Yes, it was, wasn’t it, Blackstone agreed silently.
He wondered why he kept giving in to the urge to snipe at Walsh. It wasn’t as if he didn’t like the man. He did like him. Perhaps, despite the Major’s weakness for the bottle, he even admired him.
He was sure that if they’d been sergeants in India together—or both inspectors in Scotland Yard—they’d have got on famously. But the problem was, they hadn’t been either of those things. They weren’t equals, nor were ever likely to be—and somehow the upper classes always brought out the worst in Blackstone.
‘You’re quite right,’ he said aloud. ‘The remark was uncalled for, and I apologize for it.’
‘Don’t give it another thought,’ Walsh said—and sounded as if he meant it. ‘As a matter of fact, you may be right. Possibly we do all have a few screws loose. But I was talking about the fact that it’s sometimes very hard to give up India. It’s like a drug.’ He paused. ‘You were there yourself, weren’t you? Surely you know what I’m talking about.’
‘We were in two different countries,’ Blackstone told him. ‘When you talk about the effect your India could have on a man, what you mean is the effect it could have on an officer. I was in the ranks myself.’
‘And was that so very different?’
‘There was a world of difference.’
‘So what did it mean to the common soldier?’
‘It meant heat and dust. It meant the possibility of dying of a particularly nasty disease he’d never have caught if he’d stayed at home. It meant—’
‘Damn!’ Walsh said, patting his pocket. ‘Damn and blast!’
‘Something the matter?’ Blackstone asked. ‘Is the truth a little too close for comfort?’
‘What?’ Walsh said distractedly.
‘The truth?’ Blackstone repeated, suspecting that he was being unfair to Walsh again, yet unable to restrain himself. ‘Was it too close for comfort?’
‘Oh, I see what you mean,’ the Major said. ‘No, it’s nothing like that. Fact is, I seem to have lost my cheroots. Must have left the damn things on the train. Dashed annoying. But let’s get back to the lot of the common soldier in India. Surely there must have been something that the other ranks liked about the country?’
‘There was. They liked kicking the Indians around. But if they ever stopped to think about it—and a few of them did eventually—they realized being a ‘nigger’ is nothing to do with the colour of your skin.’
‘Come again?’ Walsh said.
‘They’d been the ‘niggers’ once themselves—back in England. And when they finally returned to the mother country—if they lived that long—they’d be the ‘niggers’ again.’
‘How cynical you can sound. You’re not some kind of radical, are you?’

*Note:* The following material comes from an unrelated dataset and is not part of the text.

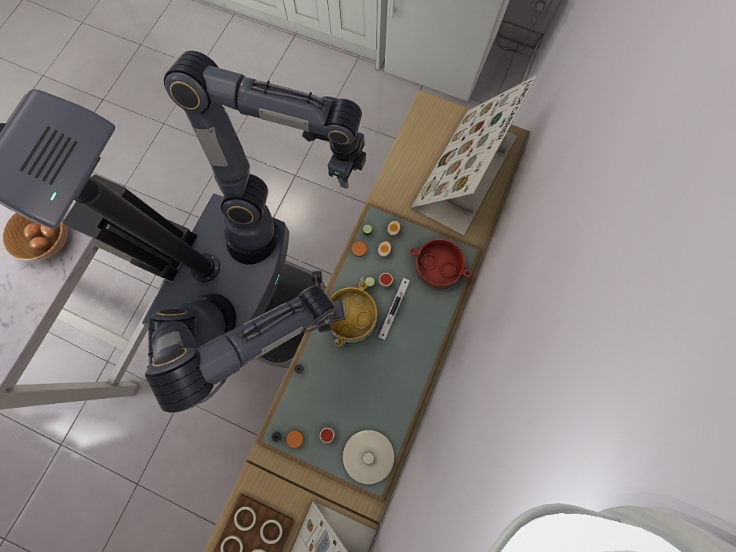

‘No. I’m a policeman. And if a policeman is to do his job properly, he has to look at things as they are, rather than as he’d like them to be. Tell me about the India you and your fellow officers knew.’
‘If you were very rich, then I don’t suppose it was much different to being at home,’ Walsh said. But if your family was only moderately prosperous—as mine was—you suddenly found yourself living like a king. You could employ all the servants you wanted to. You could play polo to your heart’s desire. Birth still mattered—a lord’s a lord wherever he is—but it didn’t matter as much as rank.’
‘Very nice,’ Blackstone said dryly.
‘But it wasn’t just that. You didn’t get to love India for purely selfish reasons. You felt useful there. Sometimes you even felt heroic. You were defending what Disraeli called ‘the brightest jewel in the English crown’. It was a privilege to be of service. That’s why leaving it could be such a shock. That’s why there are so many suicides.’
‘And are all the suicides as quick as Colonel Howarth’s? Or do some of the old India hands just decide to drink themselves to death?’
‘Are you trying to insult me?’ Walsh demanded, showing anger for the first time since Blackstone had met him.
‘No,’ the Inspector said, only slightly disingenuously. ‘I’m just doing what I’m supposed to do—what you told me to do. I’m drawing on your expertise.’
Walsh’s anger disappeared as quickly as it had arisen, and he laughed.
‘It’s true that some officers do decide to drink themselves to death once they come home,’ he said, ‘though if suicide is my aim, it’s a process which began long before I ever left India.’
The carriage pulled up in front of the house, and was met by a middle-aged, uniformed inspector with thinning hair and a slightly bemused expression.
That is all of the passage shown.